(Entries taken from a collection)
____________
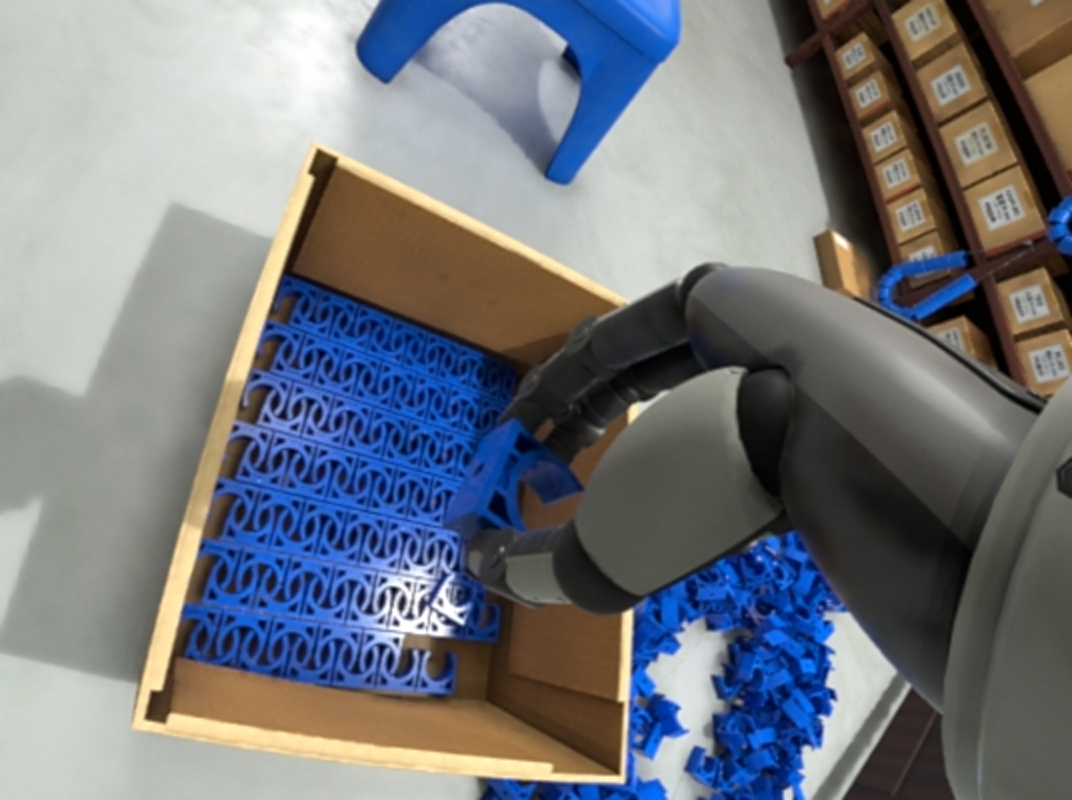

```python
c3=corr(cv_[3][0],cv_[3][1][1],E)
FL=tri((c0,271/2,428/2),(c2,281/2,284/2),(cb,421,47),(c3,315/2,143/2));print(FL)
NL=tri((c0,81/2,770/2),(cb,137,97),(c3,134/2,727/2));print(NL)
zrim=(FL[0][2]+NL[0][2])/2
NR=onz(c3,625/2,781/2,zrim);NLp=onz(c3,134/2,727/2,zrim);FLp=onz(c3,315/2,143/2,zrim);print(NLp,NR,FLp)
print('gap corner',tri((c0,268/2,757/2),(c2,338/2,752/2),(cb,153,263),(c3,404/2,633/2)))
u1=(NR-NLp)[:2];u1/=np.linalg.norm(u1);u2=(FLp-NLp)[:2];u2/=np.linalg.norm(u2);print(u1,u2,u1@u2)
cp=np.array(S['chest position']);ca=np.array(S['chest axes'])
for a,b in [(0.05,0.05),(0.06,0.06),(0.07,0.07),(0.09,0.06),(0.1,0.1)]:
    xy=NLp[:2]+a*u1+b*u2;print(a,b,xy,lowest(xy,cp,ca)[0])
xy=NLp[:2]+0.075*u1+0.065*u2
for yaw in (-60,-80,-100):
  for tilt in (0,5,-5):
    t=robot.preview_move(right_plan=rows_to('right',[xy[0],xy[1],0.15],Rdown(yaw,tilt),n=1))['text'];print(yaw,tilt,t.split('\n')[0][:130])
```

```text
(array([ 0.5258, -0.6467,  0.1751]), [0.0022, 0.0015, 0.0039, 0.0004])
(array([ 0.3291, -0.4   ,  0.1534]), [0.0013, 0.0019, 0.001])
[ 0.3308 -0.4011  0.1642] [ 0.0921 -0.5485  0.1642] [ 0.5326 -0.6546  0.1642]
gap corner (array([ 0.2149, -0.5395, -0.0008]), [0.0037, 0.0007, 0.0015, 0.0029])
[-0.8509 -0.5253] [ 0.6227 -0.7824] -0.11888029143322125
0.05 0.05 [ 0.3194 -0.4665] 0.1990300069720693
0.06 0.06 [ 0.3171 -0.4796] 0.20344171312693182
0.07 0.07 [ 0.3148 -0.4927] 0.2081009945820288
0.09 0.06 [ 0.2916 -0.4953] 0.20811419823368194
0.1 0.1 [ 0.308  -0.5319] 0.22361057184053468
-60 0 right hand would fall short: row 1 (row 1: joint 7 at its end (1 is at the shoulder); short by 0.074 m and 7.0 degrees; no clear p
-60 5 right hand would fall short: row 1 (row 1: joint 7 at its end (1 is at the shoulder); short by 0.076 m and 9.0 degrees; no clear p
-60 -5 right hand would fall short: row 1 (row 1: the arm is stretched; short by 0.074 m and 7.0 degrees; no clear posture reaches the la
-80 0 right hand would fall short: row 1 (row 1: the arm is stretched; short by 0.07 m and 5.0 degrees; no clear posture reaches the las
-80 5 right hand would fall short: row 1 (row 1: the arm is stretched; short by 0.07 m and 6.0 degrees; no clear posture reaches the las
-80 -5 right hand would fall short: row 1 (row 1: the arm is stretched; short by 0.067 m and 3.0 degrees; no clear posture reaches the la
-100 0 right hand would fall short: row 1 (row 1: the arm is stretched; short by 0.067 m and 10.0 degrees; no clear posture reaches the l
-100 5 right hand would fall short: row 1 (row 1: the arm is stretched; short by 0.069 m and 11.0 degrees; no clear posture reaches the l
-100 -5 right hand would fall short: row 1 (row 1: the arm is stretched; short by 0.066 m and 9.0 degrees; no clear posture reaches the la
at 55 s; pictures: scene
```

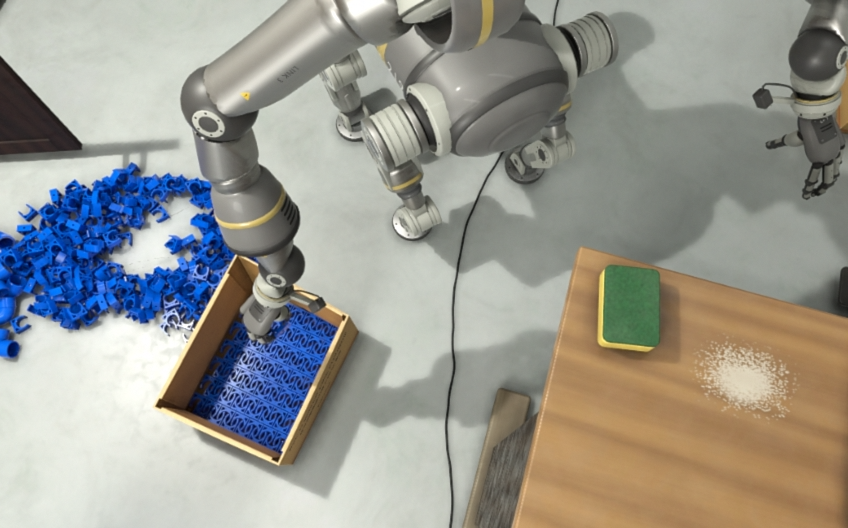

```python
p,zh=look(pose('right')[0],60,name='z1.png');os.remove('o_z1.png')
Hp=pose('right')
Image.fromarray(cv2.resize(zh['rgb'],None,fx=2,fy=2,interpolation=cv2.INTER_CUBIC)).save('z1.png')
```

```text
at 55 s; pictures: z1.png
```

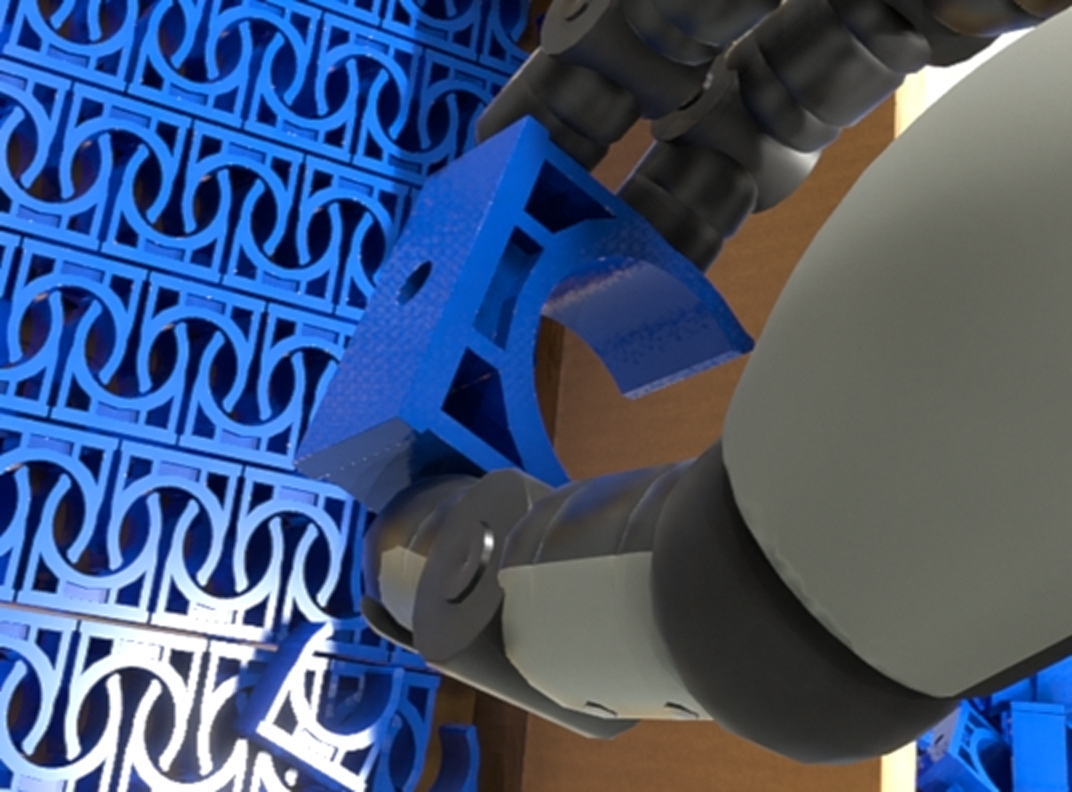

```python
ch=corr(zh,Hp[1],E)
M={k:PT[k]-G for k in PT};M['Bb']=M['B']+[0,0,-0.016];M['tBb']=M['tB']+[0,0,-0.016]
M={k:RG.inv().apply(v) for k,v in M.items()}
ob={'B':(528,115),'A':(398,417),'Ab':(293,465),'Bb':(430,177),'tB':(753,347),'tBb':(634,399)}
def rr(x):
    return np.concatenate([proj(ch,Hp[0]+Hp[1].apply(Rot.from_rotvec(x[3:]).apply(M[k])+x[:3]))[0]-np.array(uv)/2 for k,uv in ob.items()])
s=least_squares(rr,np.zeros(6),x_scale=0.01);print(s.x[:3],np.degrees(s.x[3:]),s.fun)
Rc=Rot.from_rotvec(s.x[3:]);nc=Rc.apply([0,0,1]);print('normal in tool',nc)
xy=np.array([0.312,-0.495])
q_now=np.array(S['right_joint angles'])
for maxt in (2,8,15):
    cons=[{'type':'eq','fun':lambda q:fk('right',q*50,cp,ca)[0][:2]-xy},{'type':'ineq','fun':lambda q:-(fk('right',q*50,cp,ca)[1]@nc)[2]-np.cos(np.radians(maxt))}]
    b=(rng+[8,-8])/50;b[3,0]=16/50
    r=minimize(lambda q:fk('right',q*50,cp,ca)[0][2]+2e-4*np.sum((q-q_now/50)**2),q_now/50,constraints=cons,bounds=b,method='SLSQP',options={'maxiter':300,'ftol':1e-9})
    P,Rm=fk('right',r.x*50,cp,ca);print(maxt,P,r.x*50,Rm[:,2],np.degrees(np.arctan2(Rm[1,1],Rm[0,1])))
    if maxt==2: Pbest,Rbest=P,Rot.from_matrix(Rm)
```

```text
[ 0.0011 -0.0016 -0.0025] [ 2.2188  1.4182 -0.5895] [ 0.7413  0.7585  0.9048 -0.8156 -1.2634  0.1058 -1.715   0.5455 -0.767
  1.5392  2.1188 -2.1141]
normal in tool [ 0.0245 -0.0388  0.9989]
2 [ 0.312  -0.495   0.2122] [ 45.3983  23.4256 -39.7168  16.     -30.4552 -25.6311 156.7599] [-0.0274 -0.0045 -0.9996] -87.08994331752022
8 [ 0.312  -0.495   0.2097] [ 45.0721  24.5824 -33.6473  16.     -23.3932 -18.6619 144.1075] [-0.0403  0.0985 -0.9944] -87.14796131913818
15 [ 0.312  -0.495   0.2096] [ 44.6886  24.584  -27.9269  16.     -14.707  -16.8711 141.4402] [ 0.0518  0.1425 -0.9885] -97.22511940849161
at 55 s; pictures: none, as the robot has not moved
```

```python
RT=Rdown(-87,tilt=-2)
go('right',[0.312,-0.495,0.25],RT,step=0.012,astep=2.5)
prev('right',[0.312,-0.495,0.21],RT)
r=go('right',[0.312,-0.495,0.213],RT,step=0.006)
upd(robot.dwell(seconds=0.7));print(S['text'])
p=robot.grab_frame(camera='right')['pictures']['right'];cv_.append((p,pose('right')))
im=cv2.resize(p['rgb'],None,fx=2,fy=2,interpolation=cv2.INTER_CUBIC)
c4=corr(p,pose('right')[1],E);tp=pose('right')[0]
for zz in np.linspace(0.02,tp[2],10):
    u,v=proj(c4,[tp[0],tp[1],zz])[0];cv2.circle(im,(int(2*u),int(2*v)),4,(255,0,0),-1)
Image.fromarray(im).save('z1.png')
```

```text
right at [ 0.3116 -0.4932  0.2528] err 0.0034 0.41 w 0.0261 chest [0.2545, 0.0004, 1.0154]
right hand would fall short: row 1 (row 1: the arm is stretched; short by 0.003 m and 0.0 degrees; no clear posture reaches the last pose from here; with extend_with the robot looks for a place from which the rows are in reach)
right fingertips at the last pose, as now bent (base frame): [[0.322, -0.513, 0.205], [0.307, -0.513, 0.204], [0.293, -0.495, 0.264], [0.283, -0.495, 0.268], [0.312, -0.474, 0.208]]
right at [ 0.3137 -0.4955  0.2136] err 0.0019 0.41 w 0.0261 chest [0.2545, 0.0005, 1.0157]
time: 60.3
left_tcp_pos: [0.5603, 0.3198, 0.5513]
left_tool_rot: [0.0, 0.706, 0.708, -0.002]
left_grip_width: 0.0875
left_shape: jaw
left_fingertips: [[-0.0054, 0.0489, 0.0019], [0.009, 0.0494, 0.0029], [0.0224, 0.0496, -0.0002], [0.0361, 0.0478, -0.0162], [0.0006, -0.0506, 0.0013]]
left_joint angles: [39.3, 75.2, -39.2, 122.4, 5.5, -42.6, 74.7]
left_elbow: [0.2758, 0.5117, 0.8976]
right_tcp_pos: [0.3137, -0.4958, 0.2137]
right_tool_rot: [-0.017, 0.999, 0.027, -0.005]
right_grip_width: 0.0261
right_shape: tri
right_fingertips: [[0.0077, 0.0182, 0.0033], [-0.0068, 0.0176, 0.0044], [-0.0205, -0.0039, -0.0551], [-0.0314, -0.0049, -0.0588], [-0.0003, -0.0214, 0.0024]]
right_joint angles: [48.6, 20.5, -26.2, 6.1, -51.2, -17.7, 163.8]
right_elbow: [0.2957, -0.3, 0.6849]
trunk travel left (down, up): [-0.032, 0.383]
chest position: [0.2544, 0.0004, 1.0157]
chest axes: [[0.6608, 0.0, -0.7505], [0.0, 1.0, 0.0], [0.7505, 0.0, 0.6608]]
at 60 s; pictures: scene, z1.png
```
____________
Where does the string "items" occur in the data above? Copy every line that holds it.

M={k:RG.inv().apply(v) for k,v in M.items()}
    return np.concatenate([proj(ch,Hp[0]+Hp[1].apply(Rot.from_rotvec(x[3:]).apply(M[k])+x[:3]))[0]-np.array(uv)/2 for k,uv in ob.items()])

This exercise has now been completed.